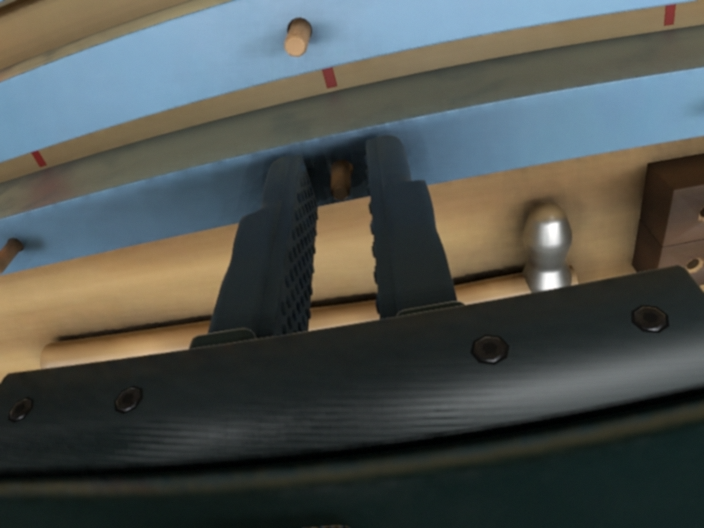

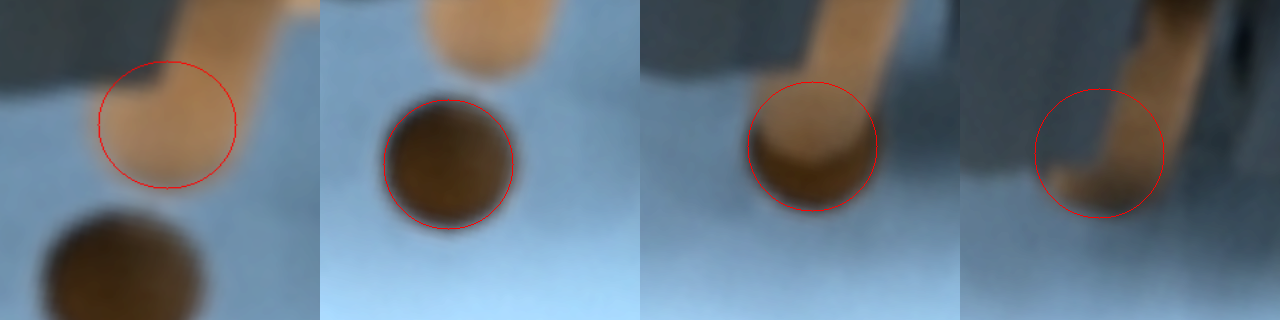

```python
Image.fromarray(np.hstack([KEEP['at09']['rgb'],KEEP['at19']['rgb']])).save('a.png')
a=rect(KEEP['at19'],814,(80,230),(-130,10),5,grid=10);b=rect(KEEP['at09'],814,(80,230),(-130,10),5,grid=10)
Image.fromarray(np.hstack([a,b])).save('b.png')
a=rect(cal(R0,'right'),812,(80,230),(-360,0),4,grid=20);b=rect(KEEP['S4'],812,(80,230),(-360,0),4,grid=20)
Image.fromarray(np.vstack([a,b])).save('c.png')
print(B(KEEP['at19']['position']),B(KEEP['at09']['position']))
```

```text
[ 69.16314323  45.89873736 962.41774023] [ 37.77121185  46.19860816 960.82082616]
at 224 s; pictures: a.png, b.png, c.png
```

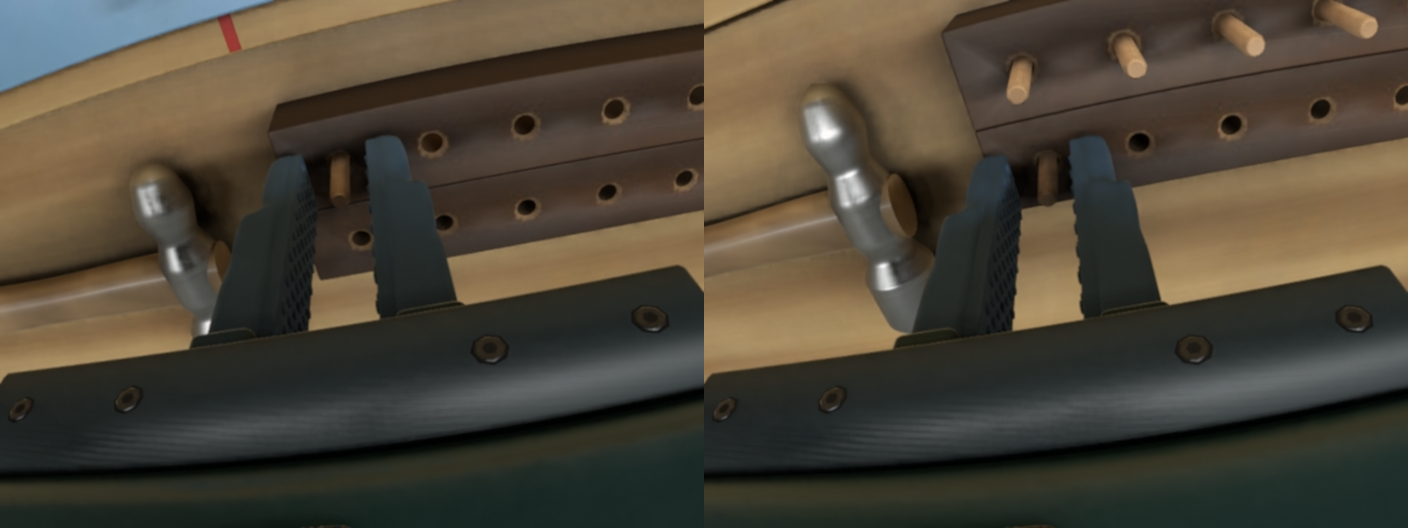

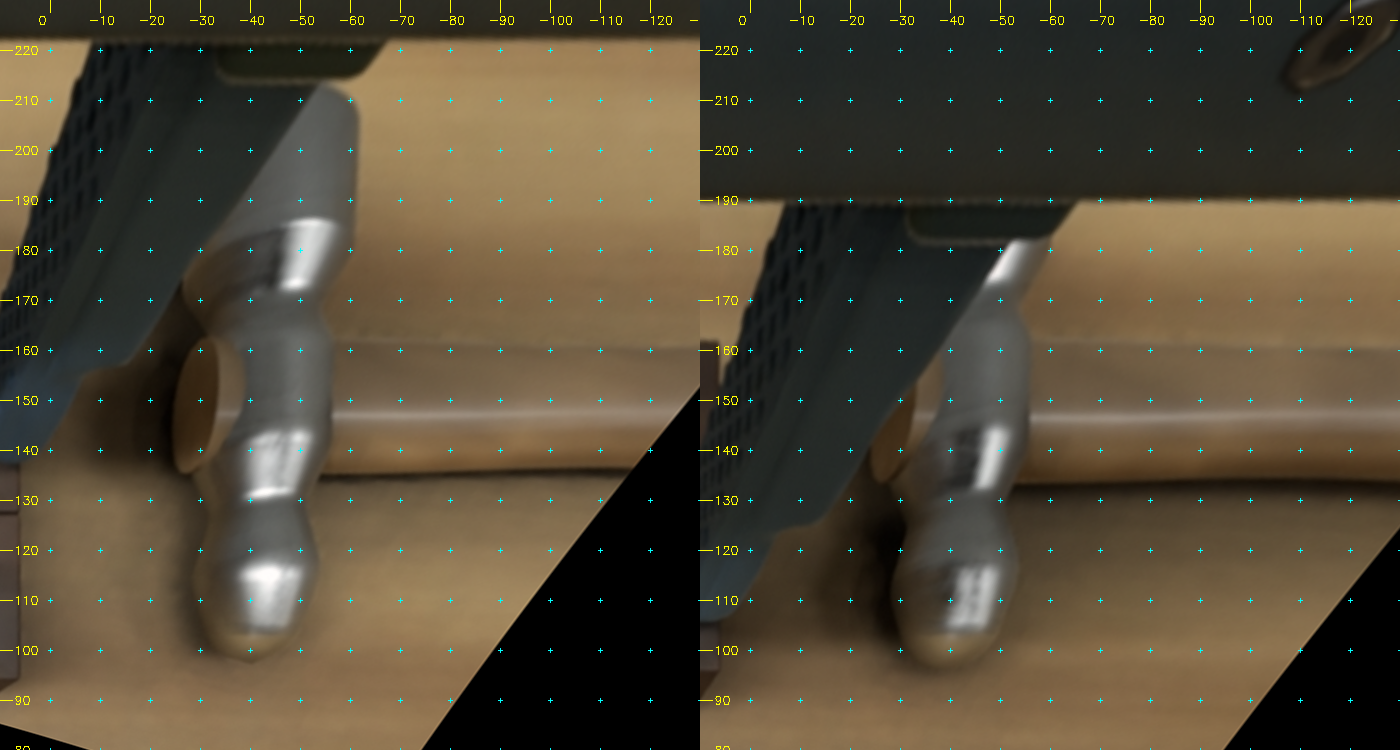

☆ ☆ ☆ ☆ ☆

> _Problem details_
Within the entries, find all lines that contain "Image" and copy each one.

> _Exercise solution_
Image.fromarray(np.hstack([KEEP['at09']['rgb'],KEEP['at19']['rgb']])).save('a.png')
Image.fromarray(np.hstack([a,b])).save('b.png')
Image.fromarray(np.vstack([a,b])).save('c.png')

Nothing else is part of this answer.